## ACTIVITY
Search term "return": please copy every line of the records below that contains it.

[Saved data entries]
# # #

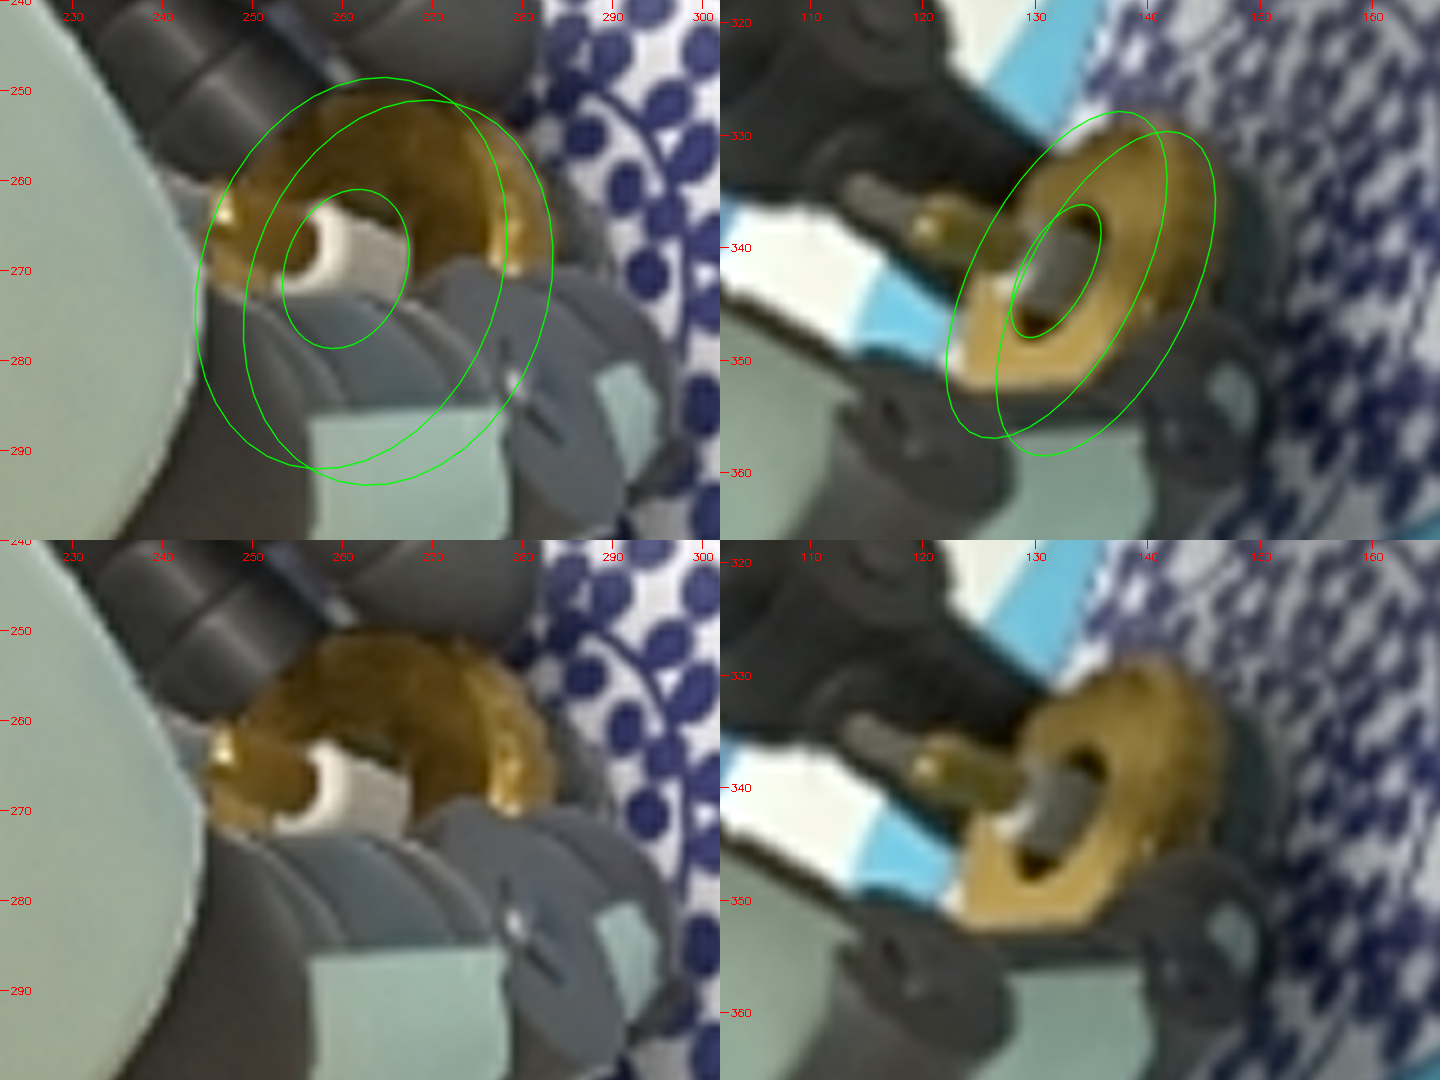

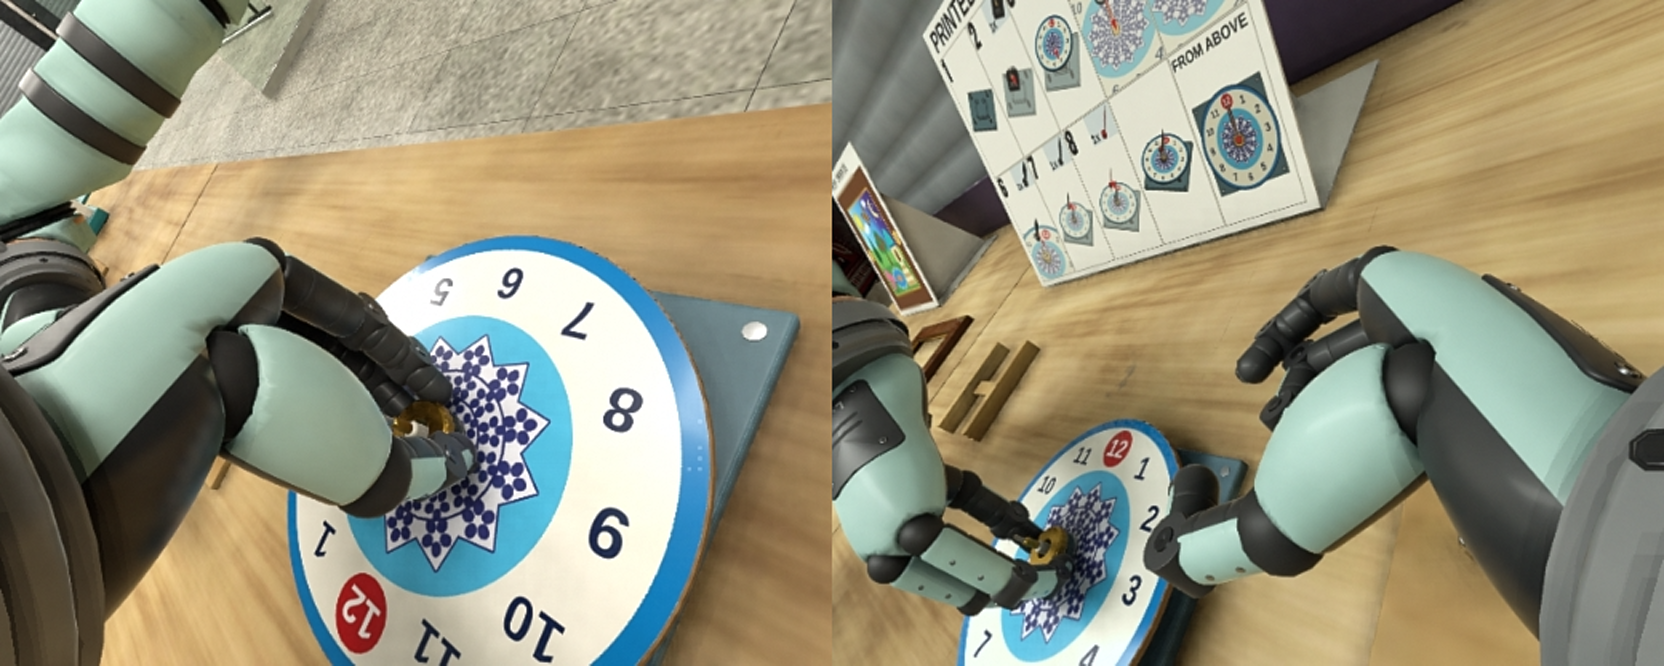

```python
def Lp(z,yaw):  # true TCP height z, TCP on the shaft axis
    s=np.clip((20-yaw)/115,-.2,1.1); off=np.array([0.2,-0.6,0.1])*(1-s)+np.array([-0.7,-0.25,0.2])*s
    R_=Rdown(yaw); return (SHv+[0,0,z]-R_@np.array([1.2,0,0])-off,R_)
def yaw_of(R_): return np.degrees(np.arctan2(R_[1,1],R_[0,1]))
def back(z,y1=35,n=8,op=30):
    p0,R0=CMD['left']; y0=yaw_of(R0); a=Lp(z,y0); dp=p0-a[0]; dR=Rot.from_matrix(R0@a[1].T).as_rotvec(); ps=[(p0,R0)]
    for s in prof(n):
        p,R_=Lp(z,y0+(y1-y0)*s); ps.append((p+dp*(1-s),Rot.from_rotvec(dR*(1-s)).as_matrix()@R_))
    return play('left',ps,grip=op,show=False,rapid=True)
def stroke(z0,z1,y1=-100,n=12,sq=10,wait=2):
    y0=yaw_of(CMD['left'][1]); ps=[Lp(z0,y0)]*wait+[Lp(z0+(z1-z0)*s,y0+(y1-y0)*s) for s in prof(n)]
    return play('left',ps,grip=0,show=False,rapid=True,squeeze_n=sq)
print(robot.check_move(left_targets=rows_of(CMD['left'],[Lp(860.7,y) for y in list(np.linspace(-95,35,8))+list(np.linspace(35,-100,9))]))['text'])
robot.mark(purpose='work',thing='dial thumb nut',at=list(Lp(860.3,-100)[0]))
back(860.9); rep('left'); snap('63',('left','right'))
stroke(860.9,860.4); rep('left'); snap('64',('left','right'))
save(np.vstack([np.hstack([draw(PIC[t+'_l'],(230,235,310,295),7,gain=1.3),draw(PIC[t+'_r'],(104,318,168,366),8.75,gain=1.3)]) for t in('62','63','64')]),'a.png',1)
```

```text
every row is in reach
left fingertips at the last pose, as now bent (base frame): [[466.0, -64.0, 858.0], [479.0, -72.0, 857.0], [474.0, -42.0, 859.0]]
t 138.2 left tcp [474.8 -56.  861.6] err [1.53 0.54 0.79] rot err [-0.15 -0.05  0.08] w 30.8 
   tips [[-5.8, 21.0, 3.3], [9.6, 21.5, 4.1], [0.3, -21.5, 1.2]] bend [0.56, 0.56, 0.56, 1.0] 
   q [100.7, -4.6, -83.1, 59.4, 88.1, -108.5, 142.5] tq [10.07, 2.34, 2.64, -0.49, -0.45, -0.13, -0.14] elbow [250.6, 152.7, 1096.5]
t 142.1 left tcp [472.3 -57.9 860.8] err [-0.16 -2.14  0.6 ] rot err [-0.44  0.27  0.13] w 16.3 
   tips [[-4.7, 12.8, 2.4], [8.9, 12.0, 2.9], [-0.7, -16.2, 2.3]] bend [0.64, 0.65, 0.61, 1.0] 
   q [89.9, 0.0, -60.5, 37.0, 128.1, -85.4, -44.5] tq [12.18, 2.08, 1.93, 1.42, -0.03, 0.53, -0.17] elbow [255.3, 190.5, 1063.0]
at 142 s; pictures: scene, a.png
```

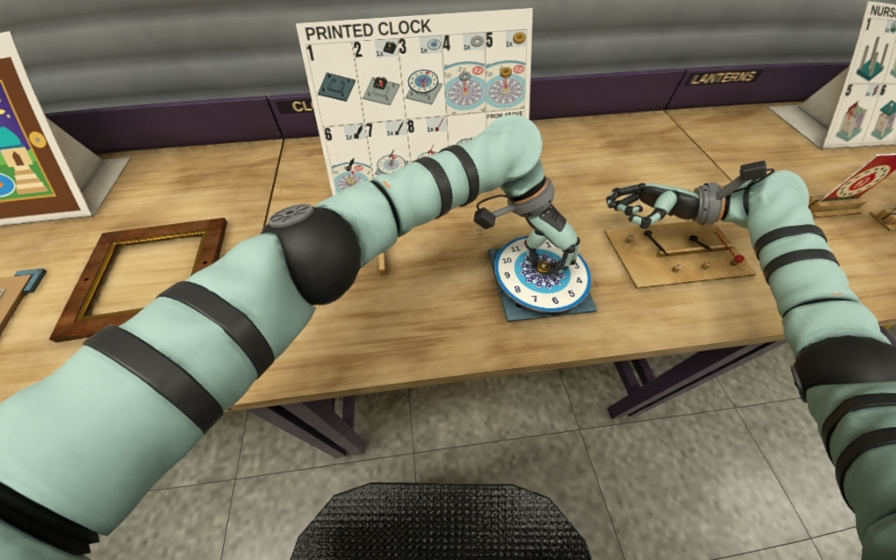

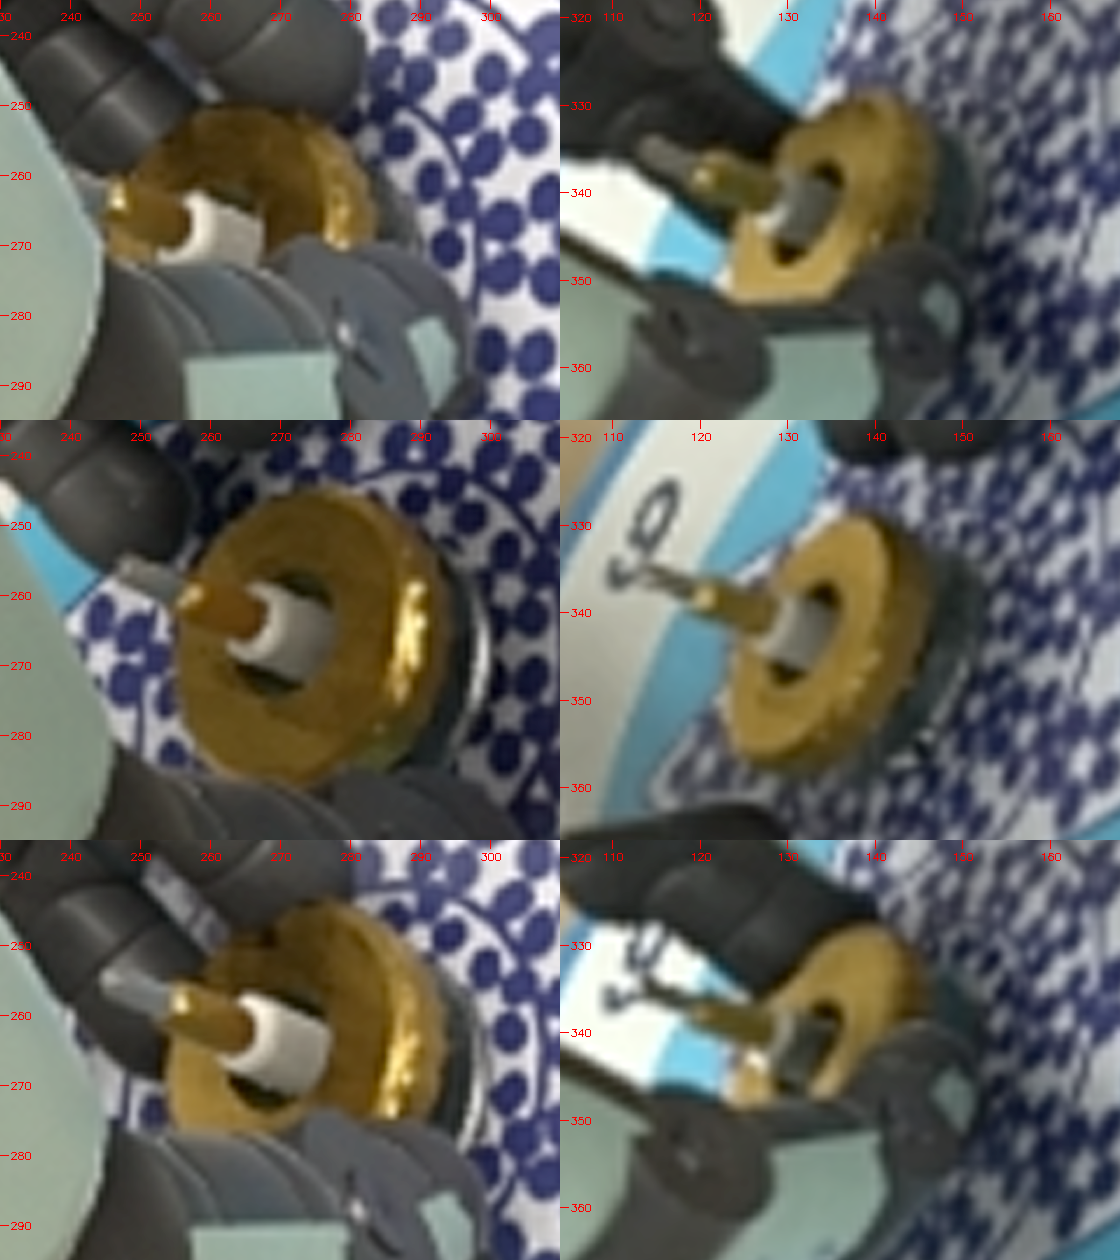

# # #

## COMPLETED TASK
    R_=Rdown(yaw); return (SHv+[0,0,z]-R_@np.array([1.2,0,0])-off,R_)
def yaw_of(R_): return np.degrees(np.arctan2(R_[1,1],R_[0,1]))
    return play('left',ps,grip=op,show=False,rapid=True)
    return play('left',ps,grip=0,show=False,rapid=True,squeeze_n=sq)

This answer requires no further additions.